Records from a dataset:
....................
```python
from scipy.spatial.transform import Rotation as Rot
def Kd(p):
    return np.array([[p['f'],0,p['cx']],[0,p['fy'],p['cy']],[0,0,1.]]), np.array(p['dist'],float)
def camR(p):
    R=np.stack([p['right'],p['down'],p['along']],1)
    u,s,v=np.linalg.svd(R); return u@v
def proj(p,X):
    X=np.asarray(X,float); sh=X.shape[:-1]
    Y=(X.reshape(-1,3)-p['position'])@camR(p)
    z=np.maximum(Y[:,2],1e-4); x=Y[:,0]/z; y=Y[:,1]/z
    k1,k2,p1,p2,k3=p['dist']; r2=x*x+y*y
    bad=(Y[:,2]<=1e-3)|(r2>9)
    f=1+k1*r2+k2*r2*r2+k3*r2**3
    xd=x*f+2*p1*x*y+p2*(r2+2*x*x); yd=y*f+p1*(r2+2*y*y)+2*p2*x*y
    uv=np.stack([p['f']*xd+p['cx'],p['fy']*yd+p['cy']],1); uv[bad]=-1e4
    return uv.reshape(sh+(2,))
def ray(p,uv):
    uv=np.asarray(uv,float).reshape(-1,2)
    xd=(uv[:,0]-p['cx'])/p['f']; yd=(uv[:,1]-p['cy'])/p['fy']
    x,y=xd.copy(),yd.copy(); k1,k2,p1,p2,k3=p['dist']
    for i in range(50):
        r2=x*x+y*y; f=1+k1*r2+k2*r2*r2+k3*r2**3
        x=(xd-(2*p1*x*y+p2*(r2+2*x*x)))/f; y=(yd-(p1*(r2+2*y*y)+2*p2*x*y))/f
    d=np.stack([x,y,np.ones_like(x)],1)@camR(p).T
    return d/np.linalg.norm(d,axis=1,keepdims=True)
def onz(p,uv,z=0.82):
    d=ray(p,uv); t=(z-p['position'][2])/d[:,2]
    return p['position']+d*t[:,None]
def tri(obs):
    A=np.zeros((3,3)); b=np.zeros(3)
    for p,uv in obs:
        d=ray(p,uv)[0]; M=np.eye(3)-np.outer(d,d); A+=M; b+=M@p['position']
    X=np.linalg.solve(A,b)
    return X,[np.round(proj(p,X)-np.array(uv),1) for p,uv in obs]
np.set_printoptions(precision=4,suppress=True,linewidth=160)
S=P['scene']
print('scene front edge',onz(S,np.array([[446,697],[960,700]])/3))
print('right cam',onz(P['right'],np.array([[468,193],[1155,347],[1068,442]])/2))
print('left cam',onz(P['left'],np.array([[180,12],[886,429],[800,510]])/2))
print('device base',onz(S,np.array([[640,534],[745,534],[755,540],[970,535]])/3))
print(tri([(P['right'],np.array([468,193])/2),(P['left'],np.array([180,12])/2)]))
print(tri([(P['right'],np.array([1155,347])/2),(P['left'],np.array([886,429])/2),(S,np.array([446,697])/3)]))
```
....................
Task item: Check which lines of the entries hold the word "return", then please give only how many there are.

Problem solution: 6